Démissionnée, l’adjointe à l’urbanisme pointe la responsabilité du maire de Marseille

Officiellement, c’est un courrier adressé par le préfet des Bouches-du-Rhône au maire divers gauche de Marseille, Benoît Payan, le 13 mars 2023, qui a provoqué la mise à l’écart de Mathilde Chaboche, adjointe à l’urbanisme, dont la démission soudaine, début mai, a surpris le monde politique comme celui de l’urbanisme. Depuis 2000, la loi oblige les communes de plus de 3 500 habitants à compter au moins 25 % de logements sociaux. Marseille en affiche 22 %. L’Etat ne s’était jamais inquiété de cette situation mais, ce printemps, il menace de placer la ville en procédure de carence.
Le 10 mai en fin d’après-midi, Benoît Payan convoque son adjointe, figure du mouvement citoyen Mad Mars et rouage important du Printemps marseillais. Un entretien « rugueux », raconte l’intéressée – en présence de l’ancienne maire devenue première adjointe, Michèle Rubirola –, durant lequel M. Payan lui impose de démissionner. Sa responsabilité sur le déficit de constructions est évoquée. Mais l’élu insiste surtout sur un possible conflit d’intérêts dont il lui reproche de ne pas l’avoir tenu informé.
« Des chiffons rouges… Une curée mécaniquement orchestrée », rembobine Mme Chaboche, qui, mardi 6 juin, sort de son silence. Quelques jours auparavant, la désormais simple conseillère municipale a rejoint le groupe Ecologiste et pluriel-s, une des composantes de la majorité marseillaise, tout en écrivant leurs quatre vérités à ses anciens partenaires de Mad Mars, le collectif citoyen qui a aidé à la victoire de la gauche en 2020. Dans cette lettre, elle les accuse d’avoir « perdu leurs fondamentaux » et prévient : « C’est le Printemps marseillais qui meurt sous nos yeux, phagocyté par les vieux partis et leurs vieilles recettes. » « Aujourd’hui [à Marseille], il y a une bascule vers une hyperpersonnalisation du pouvoir. Nos mouvements citoyens deviennent les idiots utiles de forces politiques en déréliction, dont le seul mantra est la réélection », dénonce-t-elle.
Grand ménage
A sa nomination, cette urbaniste de formation commence par remettre de l’ordre. « Marseille, c’est 30 % de voies privées, des immeubles sans permis, des logements insalubres, une urgence sociale et climatique et, face à cela, une production immobilière focalisée sur ses intérêts privés. » A la mairie, le culte des petits arrangements règne, comme le confirment l’Agence française anticorruption et la cour régionale des comptes dans leurs rapports.

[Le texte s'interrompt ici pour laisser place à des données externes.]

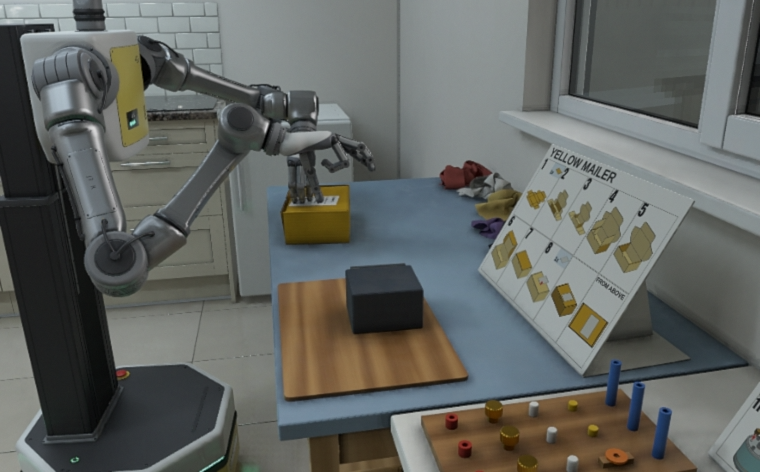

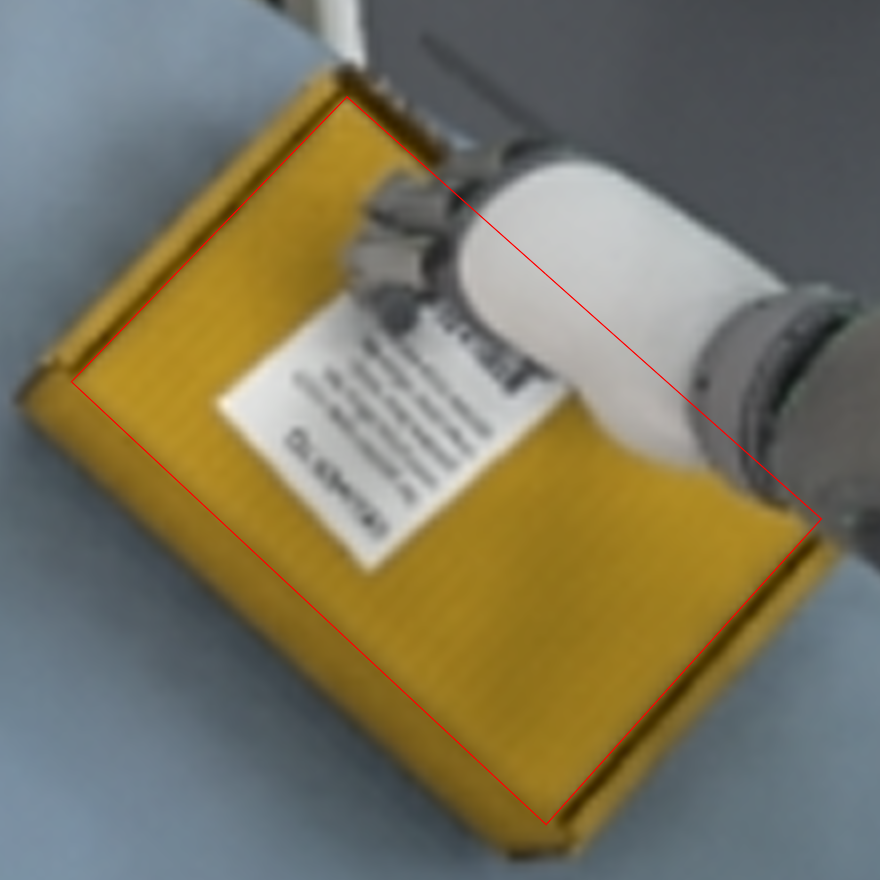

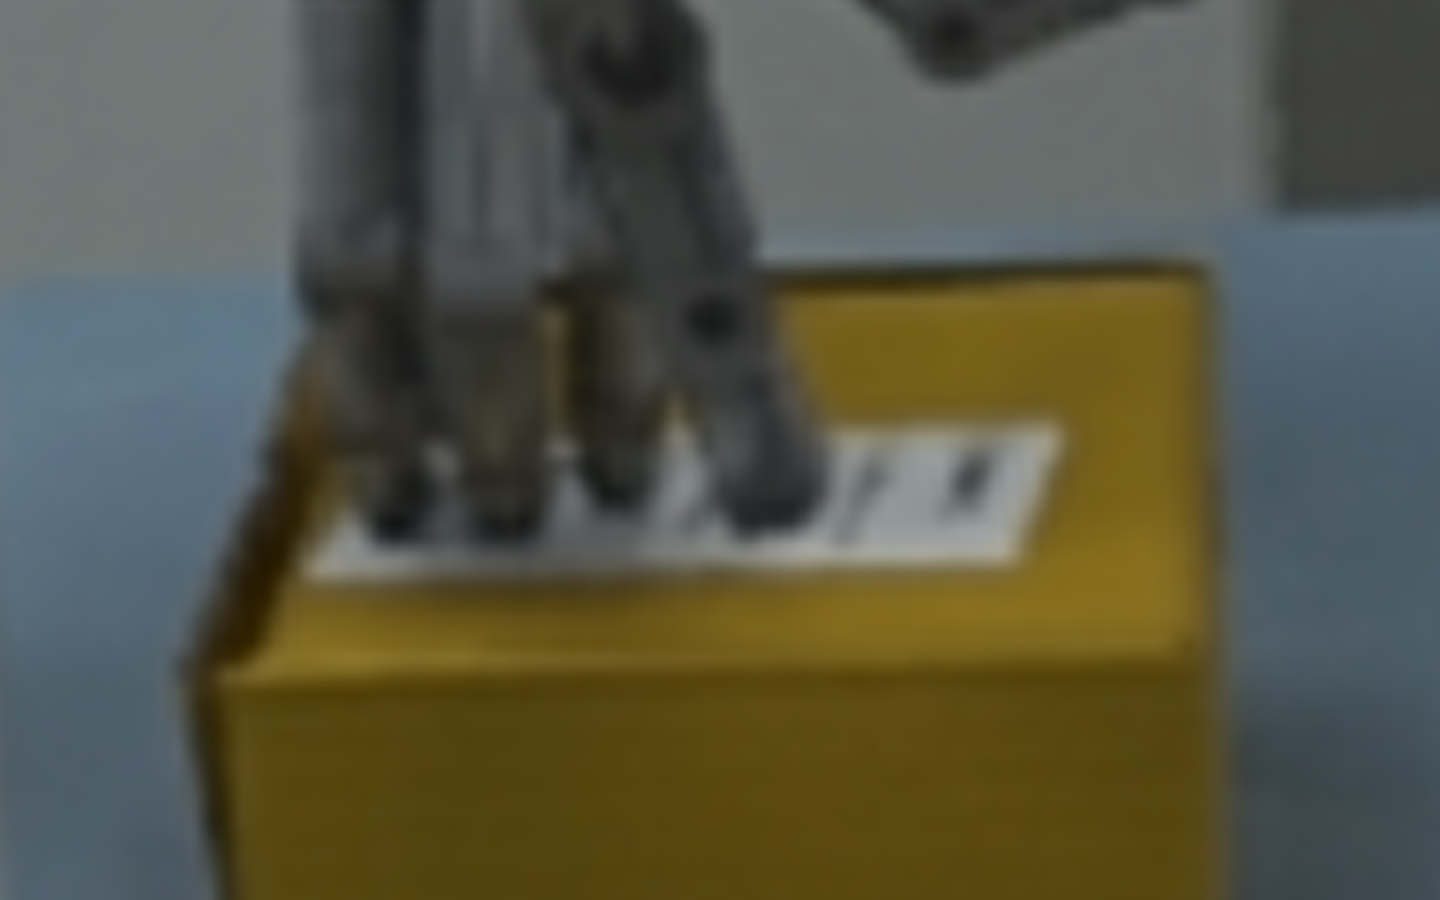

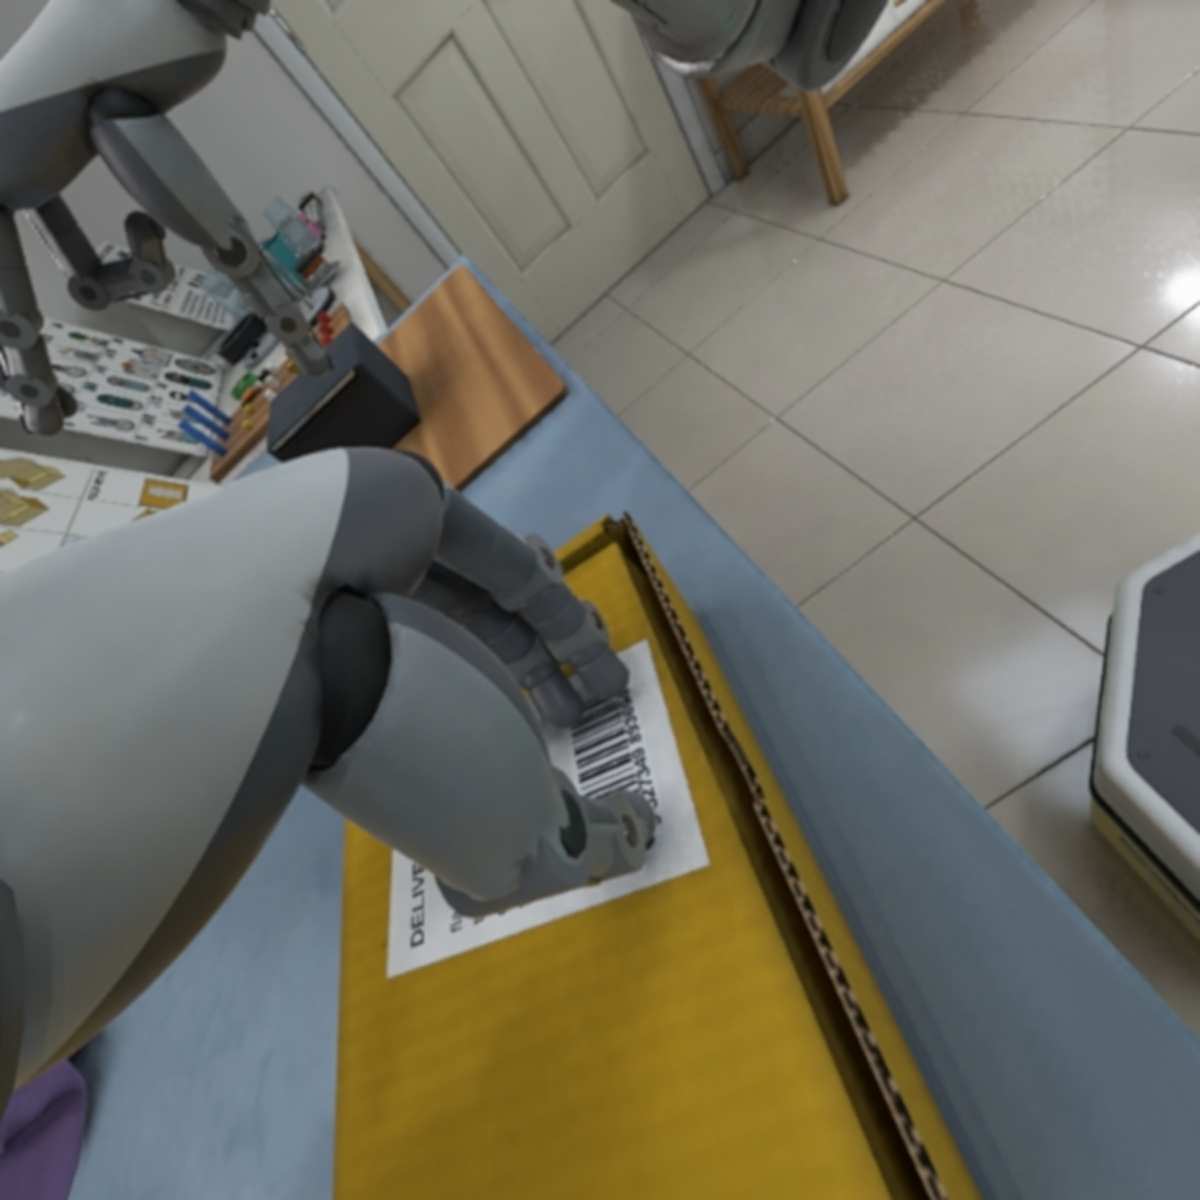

La nouvelle adjointe contrarie ceux qui ont l’habitude de monter leur immeuble à 12 mètres quand le texte dit 8. « J’entends que je vais trop loin, que je suis raide comme la justice. » Sans hésiter, elle fait démolir les parkings construits à la place de jardins, traque toute interprétation extensive de la règle. Ces écarts peuvent avoir de lourdes conséquences dans une ville bâtie sur des argiles et aux sous-sols parcourus par des réseaux fuyards. « Des immeubles ont été fragilisés à cause de travaux illégaux sur le bâtiment voisin », affirme l’ancienne adjointe à l’urbanisme. En trois ans, la procureure de Marseille reçoit près d’un millier de dossiers.